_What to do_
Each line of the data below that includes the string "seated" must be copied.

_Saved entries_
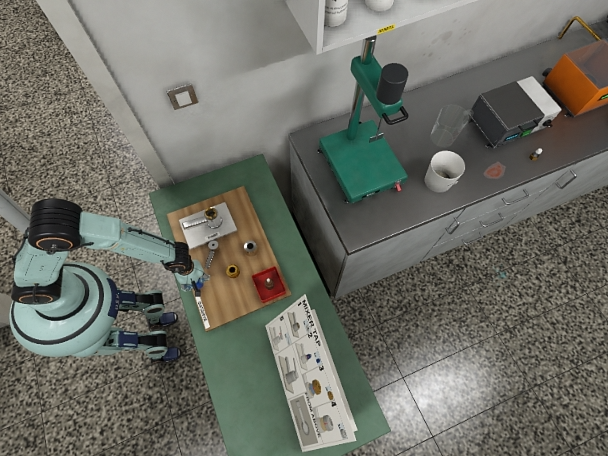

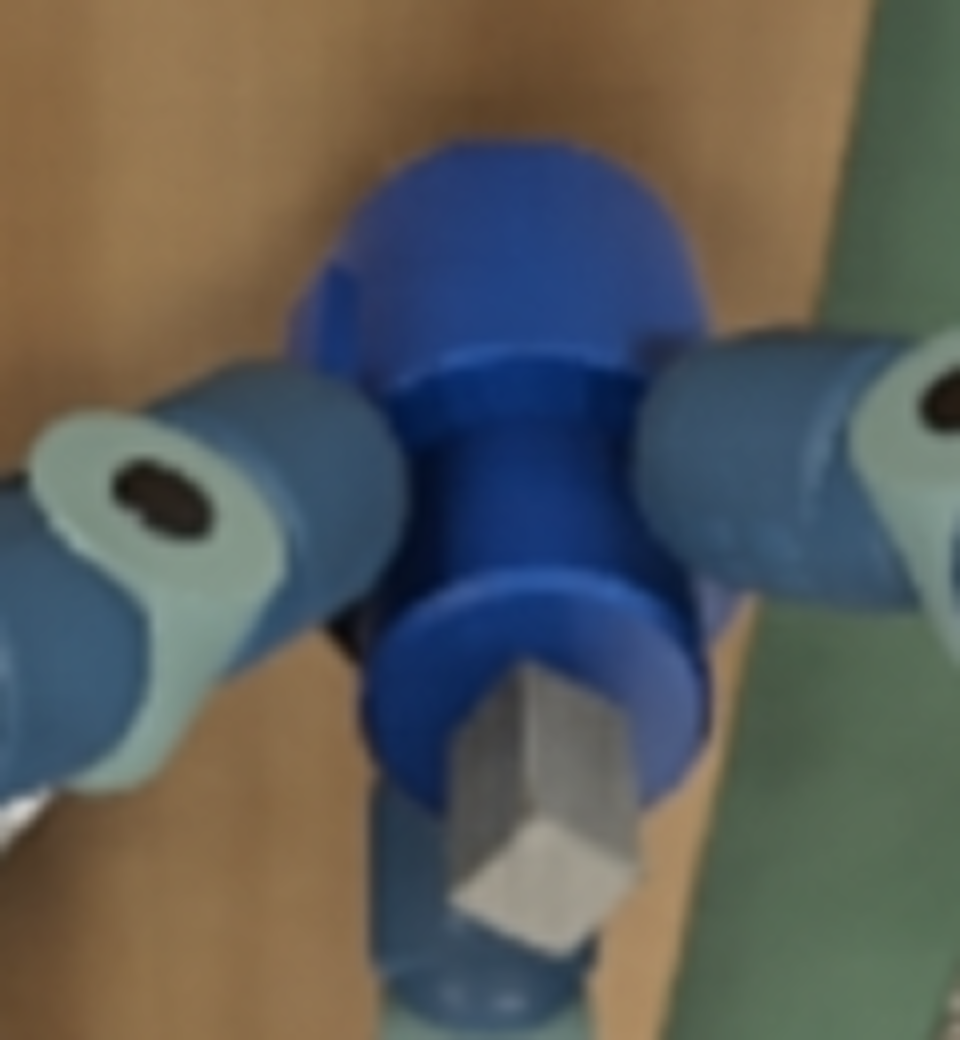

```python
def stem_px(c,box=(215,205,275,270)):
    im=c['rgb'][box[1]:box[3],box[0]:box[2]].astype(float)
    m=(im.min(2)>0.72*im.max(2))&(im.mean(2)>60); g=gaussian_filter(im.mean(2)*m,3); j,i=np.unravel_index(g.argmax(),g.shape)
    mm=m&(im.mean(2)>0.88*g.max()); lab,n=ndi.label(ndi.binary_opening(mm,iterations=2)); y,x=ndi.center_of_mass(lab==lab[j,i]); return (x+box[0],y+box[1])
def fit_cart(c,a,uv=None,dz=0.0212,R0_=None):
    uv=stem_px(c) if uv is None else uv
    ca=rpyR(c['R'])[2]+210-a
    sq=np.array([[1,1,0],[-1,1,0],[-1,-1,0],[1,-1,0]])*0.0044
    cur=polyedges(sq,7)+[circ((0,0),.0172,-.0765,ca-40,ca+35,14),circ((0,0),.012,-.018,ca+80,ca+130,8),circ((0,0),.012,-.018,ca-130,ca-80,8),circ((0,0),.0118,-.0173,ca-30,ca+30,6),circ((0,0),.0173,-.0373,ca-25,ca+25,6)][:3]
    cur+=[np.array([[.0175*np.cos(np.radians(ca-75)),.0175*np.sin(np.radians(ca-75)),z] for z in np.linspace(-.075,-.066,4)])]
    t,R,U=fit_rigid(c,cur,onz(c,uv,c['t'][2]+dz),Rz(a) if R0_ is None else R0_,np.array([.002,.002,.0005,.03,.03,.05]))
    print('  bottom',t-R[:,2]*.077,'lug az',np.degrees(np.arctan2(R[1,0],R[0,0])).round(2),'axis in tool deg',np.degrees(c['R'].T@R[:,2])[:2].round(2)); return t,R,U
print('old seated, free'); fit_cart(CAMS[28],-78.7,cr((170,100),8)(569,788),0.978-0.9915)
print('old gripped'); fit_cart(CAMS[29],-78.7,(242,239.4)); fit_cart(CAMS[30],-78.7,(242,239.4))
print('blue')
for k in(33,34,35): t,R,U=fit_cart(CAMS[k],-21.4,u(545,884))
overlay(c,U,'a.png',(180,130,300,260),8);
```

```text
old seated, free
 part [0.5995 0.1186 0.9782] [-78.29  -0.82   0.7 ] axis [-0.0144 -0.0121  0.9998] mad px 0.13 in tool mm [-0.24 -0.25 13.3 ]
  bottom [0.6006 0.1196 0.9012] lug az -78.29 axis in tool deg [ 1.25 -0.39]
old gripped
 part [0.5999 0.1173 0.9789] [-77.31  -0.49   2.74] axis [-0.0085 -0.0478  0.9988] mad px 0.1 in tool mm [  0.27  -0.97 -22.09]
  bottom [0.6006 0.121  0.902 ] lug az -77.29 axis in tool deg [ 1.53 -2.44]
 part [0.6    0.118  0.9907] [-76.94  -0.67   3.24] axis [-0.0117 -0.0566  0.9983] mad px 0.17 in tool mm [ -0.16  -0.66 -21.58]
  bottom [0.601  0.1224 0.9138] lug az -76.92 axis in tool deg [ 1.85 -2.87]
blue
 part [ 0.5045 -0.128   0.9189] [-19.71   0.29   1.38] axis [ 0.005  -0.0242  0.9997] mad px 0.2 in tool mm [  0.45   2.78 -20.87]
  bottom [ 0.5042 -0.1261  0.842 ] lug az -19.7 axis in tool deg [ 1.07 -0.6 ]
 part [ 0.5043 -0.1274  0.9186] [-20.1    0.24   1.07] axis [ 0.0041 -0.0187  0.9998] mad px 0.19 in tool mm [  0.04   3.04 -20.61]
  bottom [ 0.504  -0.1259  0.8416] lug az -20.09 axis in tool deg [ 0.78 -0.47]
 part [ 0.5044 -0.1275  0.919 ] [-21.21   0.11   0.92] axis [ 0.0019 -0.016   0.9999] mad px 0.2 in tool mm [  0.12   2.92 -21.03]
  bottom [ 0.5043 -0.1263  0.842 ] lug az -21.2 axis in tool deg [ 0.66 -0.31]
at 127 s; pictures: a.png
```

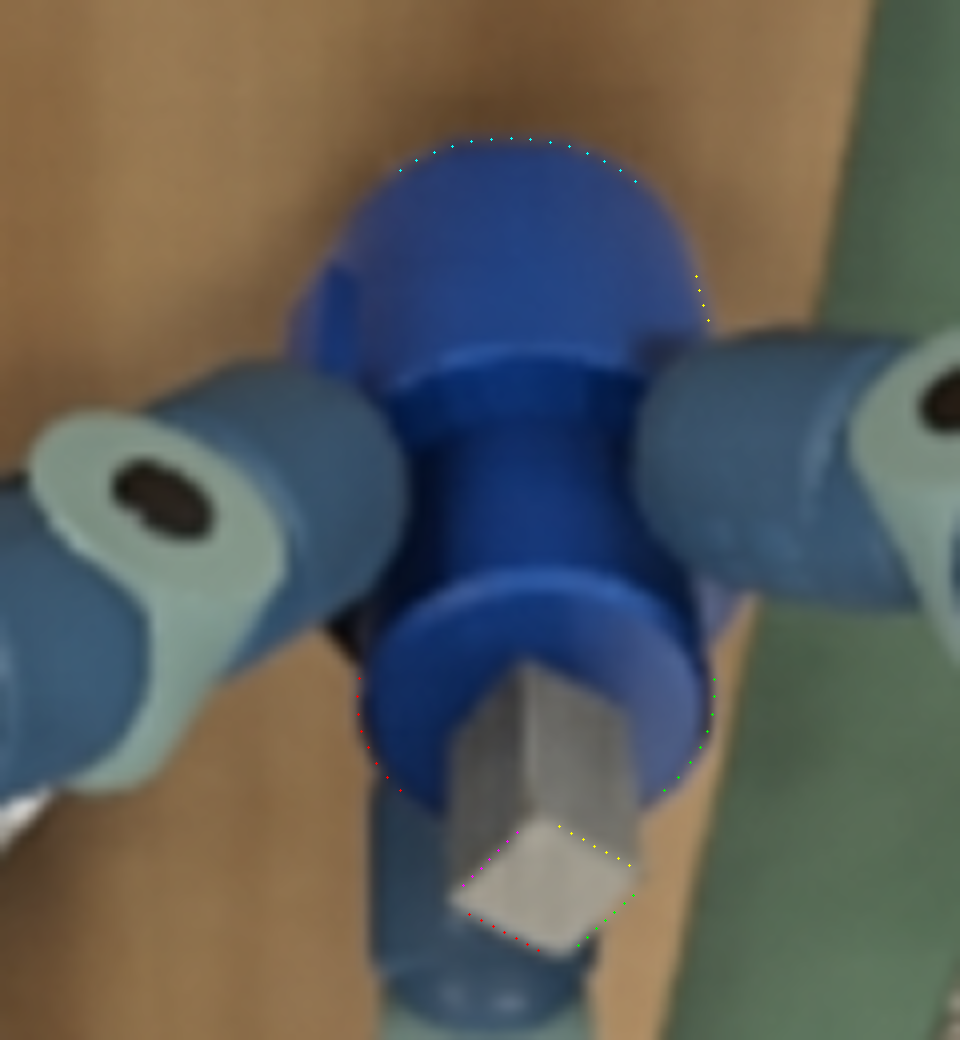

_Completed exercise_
print('old seated, free'); fit_cart(CAMS[28],-78.7,cr((170,100),8)(569,788),0.978-0.9915)
old seated, free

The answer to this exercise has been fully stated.